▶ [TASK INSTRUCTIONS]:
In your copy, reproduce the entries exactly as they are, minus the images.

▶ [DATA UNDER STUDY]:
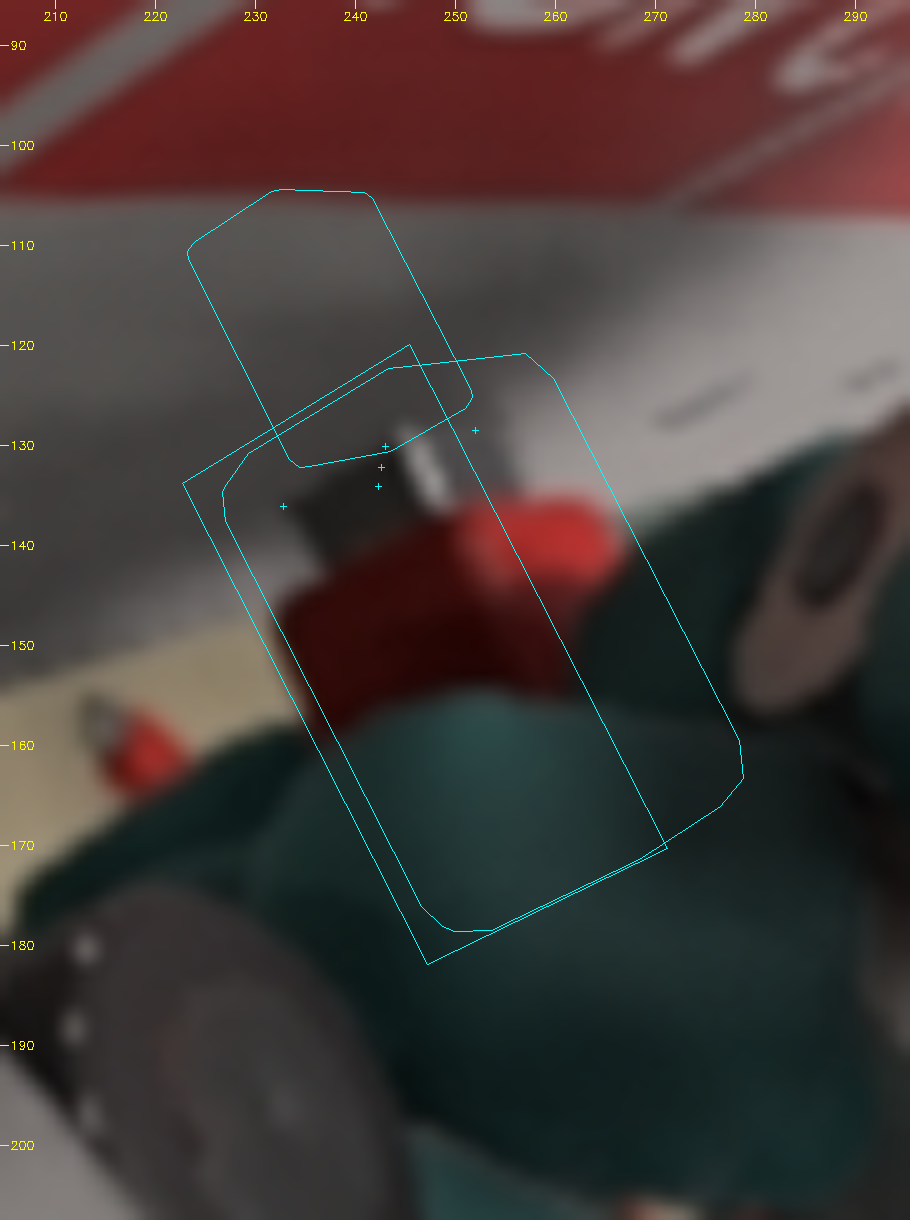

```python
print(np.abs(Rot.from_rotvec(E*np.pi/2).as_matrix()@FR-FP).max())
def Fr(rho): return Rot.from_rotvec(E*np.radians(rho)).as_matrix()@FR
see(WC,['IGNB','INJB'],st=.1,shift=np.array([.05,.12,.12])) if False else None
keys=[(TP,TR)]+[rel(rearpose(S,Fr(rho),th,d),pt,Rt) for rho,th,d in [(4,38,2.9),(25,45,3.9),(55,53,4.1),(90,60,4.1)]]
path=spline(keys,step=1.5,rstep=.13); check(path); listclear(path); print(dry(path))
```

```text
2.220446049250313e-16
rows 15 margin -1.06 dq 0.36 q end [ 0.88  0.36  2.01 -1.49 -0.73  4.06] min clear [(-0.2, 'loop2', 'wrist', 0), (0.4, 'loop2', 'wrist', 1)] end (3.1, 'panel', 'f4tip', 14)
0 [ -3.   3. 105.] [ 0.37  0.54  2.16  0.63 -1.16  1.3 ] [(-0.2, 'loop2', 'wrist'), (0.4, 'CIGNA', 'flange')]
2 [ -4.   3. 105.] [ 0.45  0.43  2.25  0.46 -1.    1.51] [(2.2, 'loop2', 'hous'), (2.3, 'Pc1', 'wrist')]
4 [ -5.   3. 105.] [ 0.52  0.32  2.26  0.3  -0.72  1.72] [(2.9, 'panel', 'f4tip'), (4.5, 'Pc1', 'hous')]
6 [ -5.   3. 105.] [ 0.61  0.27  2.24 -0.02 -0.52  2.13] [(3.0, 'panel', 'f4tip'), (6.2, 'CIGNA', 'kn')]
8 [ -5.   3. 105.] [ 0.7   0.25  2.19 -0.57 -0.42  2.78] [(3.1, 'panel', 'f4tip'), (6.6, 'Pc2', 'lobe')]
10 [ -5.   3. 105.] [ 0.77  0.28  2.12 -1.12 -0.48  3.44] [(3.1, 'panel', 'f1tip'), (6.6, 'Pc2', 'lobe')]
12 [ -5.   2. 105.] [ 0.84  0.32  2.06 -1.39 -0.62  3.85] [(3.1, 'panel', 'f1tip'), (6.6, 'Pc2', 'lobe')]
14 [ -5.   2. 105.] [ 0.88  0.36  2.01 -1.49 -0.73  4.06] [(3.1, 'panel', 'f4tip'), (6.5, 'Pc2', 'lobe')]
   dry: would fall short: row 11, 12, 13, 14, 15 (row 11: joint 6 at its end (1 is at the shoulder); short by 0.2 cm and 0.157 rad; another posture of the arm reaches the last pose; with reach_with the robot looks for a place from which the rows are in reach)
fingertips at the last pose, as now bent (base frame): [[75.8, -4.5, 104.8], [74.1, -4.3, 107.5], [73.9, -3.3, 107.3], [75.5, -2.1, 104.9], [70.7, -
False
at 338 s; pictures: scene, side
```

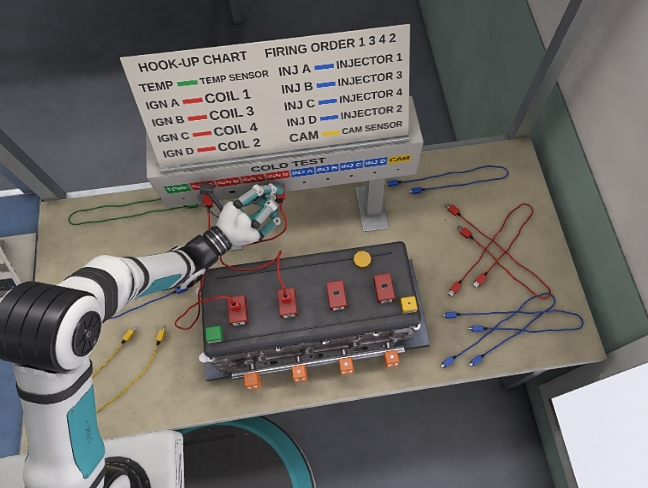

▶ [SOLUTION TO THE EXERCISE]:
```python
print(np.abs(Rot.from_rotvec(E*np.pi/2).as_matrix()@FR-FP).max())
def Fr(rho): return Rot.from_rotvec(E*np.radians(rho)).as_matrix()@FR
see(WC,['IGNB','INJB'],st=.1,shift=np.array([.05,.12,.12])) if False else None
keys=[(TP,TR)]+[rel(rearpose(S,Fr(rho),th,d),pt,Rt) for rho,th,d in [(4,38,2.9),(25,45,3.9),(55,53,4.1),(90,60,4.1)]]
path=spline(keys,step=1.5,rstep=.13); check(path); listclear(path); print(dry(path))
```

```text
2.220446049250313e-16
rows 15 margin -1.06 dq 0.36 q end [ 0.88  0.36  2.01 -1.49 -0.73  4.06] min clear [(-0.2, 'loop2', 'wrist', 0), (0.4, 'loop2', 'wrist', 1)] end (3.1, 'panel', 'f4tip', 14)
0 [ -3.   3. 105.] [ 0.37  0.54  2.16  0.63 -1.16  1.3 ] [(-0.2, 'loop2', 'wrist'), (0.4, 'CIGNA', 'flange')]
2 [ -4.   3. 105.] [ 0.45  0.43  2.25  0.46 -1.    1.51] [(2.2, 'loop2', 'hous'), (2.3, 'Pc1', 'wrist')]
4 [ -5.   3. 105.] [ 0.52  0.32  2.26  0.3  -0.72  1.72] [(2.9, 'panel', 'f4tip'), (4.5, 'Pc1', 'hous')]
6 [ -5.   3. 105.] [ 0.61  0.27  2.24 -0.02 -0.52  2.13] [(3.0, 'panel', 'f4tip'), (6.2, 'CIGNA', 'kn')]
8 [ -5.   3. 105.] [ 0.7   0.25  2.19 -0.57 -0.42  2.78] [(3.1, 'panel', 'f4tip'), (6.6, 'Pc2', 'lobe')]
10 [ -5.   3. 105.] [ 0.77  0.28  2.12 -1.12 -0.48  3.44] [(3.1, 'panel', 'f1tip'), (6.6, 'Pc2', 'lobe')]
12 [ -5.   2. 105.] [ 0.84  0.32  2.06 -1.39 -0.62  3.85] [(3.1, 'panel', 'f1tip'), (6.6, 'Pc2', 'lobe')]
14 [ -5.   2. 105.] [ 0.88  0.36  2.01 -1.49 -0.73  4.06] [(3.1, 'panel', 'f4tip'), (6.5, 'Pc2', 'lobe')]
   dry: would fall short: row 11, 12, 13, 14, 15 (row 11: joint 6 at its end (1 is at the shoulder); short by 0.2 cm and 0.157 rad; another posture of the arm reaches the last pose; with reach_with the robot looks for a place from which the rows are in reach)
fingertips at the last pose, as now bent (base frame): [[75.8, -4.5, 104.8], [74.1, -4.3, 107.5], [73.9, -3.3, 107.3], [75.5, -2.1, 104.9], [70.7, -
False
at 338 s; pictures: scene, side
```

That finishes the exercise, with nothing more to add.